Efforts to treat patients with SMM have been reported. In a series of 29 eligible patients with SMM, 34% had a partial response to thalidomide. The median TTP to symptomatic myeloma was 35 months. The median TTP was 61 months for those achieving a partial response, 39 months for those with a minimal response (MR), and nine months for those whose disease failed to respond.¹² Mateos et al. reported that 118 patients with SMM at high risk of progression were randomly assigned to lenalidomide and dexamethasone or no treatment. Four patients experienced disease progression in the lenalidomide/dexamethasone regimen, compared to 28 of 61 (46%) in the placebo arm. The three-year overall survival was 98% in the treated patients, compared to 82% for placebo.¹³

In my opinion, the key is to recognize the patients with SMM at the highest risk for progression and then treat them in a clinical trial with a regimen active for multiple myeloma and with as few side effects as possible. One would like to identify those patients who are at a 90% risk of progression at two years and treat them in a randomized clinical trial.

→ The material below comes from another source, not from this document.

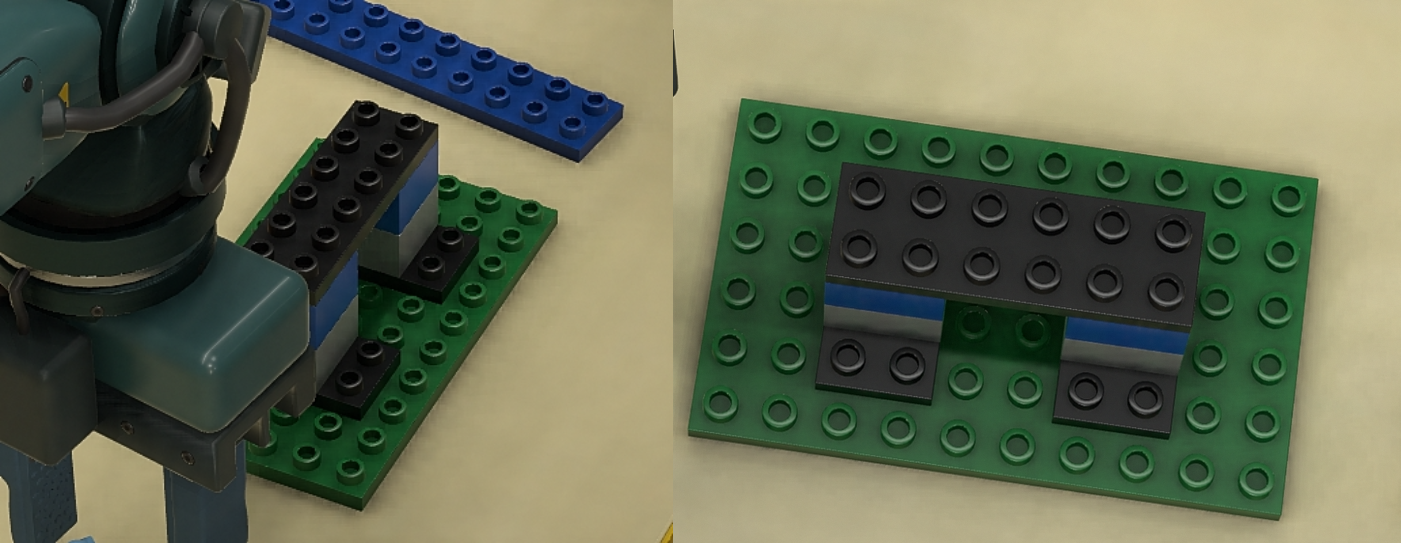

Dr. Kyle is a Professor of Medicine, Laboratory Medicine, and Pathology at Mayo Clinic and has been an ASCO member since 1968. An internationally recognized expert in hematologic malignancies, he was the first to describe monoclonal gammopathy of undetermined significance and smoldering multiple myeloma. In 2007, Dr. Kyle was presented with the David A. Karnofsky Memorial Award, ASCO’s highest scientific honor.

References

1. Kyle RA, Remstein ED, Therneau TM, et al. N Engl J Med. 2007;356:2582-90.
2. Kyle RA, Therneau TM, Rajkumar SV, et al. N Engl J Med. 2006;354:1362-9.
3. Cohen HJ, Crawford J, Rao MK, et al. Am J Med. 1998;104:439-44. [Erratum. Am J Med. 1998;105:362.]
4. Landgren O, Gridley G, Turesson I, et al. Blood. 2006;107:904-6.
5. Landgren O, Katzmann JA, Hsing AW, et al. Mayo Clin Proc. 2007;82:1468-73.
6. Iwanaga M, Tagawa M, Tsukasaki K, et al. Mayo Clin Proc. 2007;82:1474-9.
7. Landgren O, Kyle RA, Pfeiffer RM, et al. Blood. 2009;113:5412-7.
8. Rajkumar SV, Kyle RA, Therneau TM, et al. Blood. 2005;106:812-7.
9. Kyle RA, Therneau TM, Rajkumar SV, et al. Mayo Clinic Proc. 2004;79:859-66.
10. Dispenzieri A, Kyle RA, Katzmann JA, et al. Blood. 2008;111:785-9.
11. Rosiñol L, Bladé J, Esteve J, et al. Br J Haematol. 2003;123:631-6.
12. Detweiler-Short K, Hayman S, Gertz MA, et al. Am J Hematol.2010;85:737-40.
13. Mateos M-V, López-Corral L, Hernández M, e tal. Smoldering Multiple Myeloma (SMM) At High-Risk of Progression to Symptomatic Disease: A Phase III, Randomized, Multicenter Trial Based On Lenalidomide-Dexamethasone (Len-Dex) As Induction Therapy Followed by Maintenance Therapy with Len Alone Vs No Treatment. ASH Annual Meeting Abstracts. 2011;Abst 991.